ポツダム少佐


EPISODE 034 「ポツダム少佐」




 能力者名を「呑龍どんりゅう」、本名は池野 潤一。日の出と共に彼の一日は、その日も変わりなく始まった。この寒中にも関わらず、呑龍はベランダに出ると体操を始めた。

 ケージ内の”同居人”は昨日と同じように、この時間は眠りについている。


 その日は麦飯と、梅干しと、佃煮を少々に、漬物を少量。そしていつもと同じ具の少ないみそ汁を平らげる。食事が終わればハムスターのマコトにも餌を与え、それからやはりベランダでラジオを聴きながら一服だ。冬の朝の金鵄タバコは美味い。


 ラジオが今日の天気を伝える。

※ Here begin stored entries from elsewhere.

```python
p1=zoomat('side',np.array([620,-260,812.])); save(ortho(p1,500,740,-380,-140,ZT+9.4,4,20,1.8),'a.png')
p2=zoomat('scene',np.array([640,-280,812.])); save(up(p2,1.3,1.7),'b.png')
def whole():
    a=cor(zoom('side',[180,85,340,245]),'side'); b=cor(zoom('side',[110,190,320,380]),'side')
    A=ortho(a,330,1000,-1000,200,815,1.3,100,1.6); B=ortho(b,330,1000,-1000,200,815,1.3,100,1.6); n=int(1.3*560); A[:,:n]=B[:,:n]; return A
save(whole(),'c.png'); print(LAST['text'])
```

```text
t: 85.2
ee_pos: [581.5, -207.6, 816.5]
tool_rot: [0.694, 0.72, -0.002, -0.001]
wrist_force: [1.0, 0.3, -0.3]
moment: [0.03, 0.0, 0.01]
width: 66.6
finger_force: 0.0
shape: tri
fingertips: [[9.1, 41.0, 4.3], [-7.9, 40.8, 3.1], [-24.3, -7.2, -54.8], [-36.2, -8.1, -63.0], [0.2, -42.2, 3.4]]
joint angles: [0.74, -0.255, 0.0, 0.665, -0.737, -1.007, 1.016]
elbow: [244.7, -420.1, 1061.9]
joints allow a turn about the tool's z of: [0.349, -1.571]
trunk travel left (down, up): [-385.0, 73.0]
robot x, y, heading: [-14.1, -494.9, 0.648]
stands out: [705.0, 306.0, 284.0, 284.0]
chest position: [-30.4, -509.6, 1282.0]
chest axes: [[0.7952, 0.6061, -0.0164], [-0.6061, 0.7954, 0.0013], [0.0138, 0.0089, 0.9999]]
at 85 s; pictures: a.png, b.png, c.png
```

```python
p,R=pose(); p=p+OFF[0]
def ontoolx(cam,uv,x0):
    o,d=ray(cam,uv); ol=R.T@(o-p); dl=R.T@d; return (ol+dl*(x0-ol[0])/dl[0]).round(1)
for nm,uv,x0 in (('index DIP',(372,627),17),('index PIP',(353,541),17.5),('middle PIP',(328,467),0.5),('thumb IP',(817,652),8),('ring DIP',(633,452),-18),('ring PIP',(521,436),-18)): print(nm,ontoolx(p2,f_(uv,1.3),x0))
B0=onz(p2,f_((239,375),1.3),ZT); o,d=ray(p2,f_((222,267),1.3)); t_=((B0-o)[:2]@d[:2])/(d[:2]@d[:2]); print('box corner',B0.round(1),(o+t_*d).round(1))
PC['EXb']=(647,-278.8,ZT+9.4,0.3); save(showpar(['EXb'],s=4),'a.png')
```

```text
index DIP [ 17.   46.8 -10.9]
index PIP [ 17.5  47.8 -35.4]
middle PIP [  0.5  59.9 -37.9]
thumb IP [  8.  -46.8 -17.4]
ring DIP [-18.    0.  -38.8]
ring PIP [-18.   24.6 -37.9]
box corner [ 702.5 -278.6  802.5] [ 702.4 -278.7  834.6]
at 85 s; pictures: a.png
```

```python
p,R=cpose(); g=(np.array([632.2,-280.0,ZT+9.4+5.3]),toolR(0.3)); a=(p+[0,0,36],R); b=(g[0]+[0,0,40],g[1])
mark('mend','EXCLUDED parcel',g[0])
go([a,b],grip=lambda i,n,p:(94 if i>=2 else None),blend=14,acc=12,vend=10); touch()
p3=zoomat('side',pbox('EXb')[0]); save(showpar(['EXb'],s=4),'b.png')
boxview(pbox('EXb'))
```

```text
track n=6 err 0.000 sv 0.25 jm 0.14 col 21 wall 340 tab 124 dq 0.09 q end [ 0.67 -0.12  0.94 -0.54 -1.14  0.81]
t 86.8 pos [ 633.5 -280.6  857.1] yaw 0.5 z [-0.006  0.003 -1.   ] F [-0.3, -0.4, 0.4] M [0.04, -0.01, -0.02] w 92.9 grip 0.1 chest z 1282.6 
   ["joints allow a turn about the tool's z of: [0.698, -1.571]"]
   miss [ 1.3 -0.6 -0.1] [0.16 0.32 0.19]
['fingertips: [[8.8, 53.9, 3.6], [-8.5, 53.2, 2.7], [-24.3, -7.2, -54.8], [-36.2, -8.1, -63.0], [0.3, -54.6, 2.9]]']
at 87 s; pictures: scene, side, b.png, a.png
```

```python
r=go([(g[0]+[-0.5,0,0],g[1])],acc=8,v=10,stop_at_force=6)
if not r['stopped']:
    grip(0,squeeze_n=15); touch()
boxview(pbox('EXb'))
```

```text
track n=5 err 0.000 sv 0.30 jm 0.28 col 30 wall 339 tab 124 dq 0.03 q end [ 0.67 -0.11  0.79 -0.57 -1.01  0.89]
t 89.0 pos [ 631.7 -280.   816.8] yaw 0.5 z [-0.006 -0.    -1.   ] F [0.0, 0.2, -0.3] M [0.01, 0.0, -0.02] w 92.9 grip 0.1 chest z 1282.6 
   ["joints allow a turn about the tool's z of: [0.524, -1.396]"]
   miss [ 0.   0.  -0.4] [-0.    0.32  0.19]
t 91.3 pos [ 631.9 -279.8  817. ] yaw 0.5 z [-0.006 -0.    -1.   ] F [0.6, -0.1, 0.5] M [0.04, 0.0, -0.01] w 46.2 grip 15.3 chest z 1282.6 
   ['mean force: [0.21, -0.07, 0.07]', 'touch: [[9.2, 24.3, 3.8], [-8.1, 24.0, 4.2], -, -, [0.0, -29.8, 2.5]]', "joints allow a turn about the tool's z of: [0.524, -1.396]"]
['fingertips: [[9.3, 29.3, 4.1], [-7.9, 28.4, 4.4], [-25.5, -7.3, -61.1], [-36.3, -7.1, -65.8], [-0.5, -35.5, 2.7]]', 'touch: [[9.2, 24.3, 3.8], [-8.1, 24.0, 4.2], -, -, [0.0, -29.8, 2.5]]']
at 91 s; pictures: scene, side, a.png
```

天気は快晴の見通し、日差しもあり、今週一番の暖かい一日となるでしょう――――男性キャスターがそのように読み上げた。


 呑龍はラジオを点けたまベランダで新聞を広げる。改正民法に関する告知――――能力者の扱いについてが民法に明記される日は来るだろうか? 出生増、未だベビーブーム衰えず「産めよ増やせよ」――――霊銀がこの記事を見たらどんな顔をするだろうか? 家庭環境が良くなかったのか奴はそういうものを嫌っている、不機嫌そうな顔が浮かぶようだ。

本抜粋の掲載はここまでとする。